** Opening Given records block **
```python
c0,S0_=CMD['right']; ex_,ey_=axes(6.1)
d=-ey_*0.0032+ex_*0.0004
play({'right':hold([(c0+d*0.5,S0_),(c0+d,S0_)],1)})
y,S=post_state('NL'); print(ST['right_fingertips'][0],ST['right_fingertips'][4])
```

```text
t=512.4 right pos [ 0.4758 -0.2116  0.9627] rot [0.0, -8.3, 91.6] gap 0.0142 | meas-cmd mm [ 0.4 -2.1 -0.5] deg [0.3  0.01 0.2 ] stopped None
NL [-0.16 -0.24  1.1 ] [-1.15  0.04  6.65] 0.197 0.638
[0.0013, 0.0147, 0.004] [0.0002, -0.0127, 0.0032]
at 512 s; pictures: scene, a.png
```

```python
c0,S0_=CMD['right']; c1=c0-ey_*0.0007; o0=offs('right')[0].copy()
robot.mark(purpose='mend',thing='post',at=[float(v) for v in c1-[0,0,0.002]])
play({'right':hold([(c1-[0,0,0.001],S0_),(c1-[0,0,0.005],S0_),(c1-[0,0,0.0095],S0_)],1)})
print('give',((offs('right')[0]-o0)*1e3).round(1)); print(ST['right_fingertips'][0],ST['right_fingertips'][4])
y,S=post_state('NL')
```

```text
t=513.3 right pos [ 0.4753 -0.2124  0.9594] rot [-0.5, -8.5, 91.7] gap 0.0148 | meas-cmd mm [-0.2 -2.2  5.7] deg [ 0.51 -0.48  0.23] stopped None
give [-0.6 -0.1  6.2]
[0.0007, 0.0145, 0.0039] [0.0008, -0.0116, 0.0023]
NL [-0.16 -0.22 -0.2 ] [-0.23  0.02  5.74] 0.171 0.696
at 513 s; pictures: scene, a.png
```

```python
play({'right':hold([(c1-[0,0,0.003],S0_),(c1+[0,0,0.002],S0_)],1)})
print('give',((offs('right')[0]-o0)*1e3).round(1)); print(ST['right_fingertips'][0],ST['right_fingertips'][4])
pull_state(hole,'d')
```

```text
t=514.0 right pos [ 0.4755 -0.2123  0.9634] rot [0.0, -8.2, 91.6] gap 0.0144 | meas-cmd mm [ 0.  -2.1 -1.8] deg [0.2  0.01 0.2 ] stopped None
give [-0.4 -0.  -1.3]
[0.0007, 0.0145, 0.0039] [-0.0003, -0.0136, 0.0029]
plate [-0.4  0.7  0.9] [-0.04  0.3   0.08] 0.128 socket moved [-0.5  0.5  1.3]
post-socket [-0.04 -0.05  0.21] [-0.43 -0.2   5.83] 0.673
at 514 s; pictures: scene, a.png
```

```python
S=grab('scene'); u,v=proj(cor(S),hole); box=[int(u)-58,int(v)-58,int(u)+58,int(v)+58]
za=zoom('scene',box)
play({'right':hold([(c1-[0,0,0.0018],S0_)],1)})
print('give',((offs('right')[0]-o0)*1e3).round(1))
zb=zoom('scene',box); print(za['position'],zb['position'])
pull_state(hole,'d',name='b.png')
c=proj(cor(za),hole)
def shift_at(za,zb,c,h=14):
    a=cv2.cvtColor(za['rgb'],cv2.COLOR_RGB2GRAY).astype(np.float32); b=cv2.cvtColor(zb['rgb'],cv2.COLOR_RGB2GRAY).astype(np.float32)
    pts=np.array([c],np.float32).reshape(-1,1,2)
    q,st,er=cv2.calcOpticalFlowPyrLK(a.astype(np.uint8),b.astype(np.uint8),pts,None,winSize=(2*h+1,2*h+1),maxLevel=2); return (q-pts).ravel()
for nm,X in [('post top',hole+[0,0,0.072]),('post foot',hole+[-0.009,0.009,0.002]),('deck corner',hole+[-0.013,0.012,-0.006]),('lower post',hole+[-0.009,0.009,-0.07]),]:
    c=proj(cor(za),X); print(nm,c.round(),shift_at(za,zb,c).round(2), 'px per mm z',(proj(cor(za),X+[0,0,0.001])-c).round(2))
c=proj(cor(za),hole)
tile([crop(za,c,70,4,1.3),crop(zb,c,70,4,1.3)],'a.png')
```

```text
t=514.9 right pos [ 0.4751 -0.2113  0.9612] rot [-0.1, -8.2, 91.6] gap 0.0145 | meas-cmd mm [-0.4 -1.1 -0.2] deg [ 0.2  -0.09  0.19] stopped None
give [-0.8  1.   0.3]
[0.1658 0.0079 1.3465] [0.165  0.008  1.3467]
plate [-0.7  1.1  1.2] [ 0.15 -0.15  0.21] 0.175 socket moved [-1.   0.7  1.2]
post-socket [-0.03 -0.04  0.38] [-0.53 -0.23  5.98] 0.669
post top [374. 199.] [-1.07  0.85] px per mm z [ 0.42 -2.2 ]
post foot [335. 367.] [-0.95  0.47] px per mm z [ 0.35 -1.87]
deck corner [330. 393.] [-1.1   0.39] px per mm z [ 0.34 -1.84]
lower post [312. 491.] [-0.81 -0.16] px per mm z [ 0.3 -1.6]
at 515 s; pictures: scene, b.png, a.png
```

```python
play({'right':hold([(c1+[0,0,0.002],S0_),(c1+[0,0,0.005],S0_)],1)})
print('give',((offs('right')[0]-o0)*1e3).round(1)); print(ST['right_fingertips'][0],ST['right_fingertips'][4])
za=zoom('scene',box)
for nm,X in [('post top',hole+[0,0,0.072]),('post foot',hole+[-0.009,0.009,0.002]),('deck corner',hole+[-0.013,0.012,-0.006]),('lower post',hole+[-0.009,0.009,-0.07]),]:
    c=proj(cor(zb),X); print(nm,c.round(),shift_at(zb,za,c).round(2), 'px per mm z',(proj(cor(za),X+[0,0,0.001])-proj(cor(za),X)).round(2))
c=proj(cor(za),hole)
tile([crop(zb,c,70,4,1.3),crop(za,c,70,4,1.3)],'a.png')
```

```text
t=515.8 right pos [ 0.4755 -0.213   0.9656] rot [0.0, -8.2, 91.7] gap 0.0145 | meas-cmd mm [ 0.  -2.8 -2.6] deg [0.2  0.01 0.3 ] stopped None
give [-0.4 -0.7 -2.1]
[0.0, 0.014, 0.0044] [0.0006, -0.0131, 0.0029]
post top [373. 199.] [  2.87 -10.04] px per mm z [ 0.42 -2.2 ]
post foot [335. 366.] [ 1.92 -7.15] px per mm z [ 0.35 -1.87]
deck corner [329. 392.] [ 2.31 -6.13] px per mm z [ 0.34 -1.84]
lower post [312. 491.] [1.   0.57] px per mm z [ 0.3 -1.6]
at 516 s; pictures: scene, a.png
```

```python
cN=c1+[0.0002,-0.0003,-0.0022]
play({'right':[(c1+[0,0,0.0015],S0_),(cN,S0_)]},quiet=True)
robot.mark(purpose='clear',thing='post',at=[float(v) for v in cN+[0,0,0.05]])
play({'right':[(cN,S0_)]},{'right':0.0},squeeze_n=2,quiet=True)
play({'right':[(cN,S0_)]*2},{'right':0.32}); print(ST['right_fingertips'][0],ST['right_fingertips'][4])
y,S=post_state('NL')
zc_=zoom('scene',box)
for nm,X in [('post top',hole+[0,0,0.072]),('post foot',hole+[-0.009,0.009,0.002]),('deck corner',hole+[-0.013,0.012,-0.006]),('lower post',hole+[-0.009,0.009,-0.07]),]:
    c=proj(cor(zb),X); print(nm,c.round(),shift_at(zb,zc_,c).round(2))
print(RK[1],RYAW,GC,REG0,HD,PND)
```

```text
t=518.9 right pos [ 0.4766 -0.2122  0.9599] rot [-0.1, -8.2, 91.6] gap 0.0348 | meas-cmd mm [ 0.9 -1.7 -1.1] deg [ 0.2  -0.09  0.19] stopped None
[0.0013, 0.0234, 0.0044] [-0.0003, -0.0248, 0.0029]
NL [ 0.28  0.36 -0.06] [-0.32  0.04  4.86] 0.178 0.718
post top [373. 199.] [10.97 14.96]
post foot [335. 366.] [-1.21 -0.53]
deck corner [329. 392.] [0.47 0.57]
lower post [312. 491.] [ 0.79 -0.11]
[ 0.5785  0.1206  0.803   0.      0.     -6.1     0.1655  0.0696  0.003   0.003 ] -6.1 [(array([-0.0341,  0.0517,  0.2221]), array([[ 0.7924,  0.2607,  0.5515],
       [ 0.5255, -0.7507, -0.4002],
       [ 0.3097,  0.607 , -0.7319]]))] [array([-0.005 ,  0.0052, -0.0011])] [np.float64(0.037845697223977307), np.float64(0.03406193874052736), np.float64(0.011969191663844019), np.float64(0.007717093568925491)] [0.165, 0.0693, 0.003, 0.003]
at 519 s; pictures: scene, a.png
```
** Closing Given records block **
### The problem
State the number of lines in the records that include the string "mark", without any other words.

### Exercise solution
2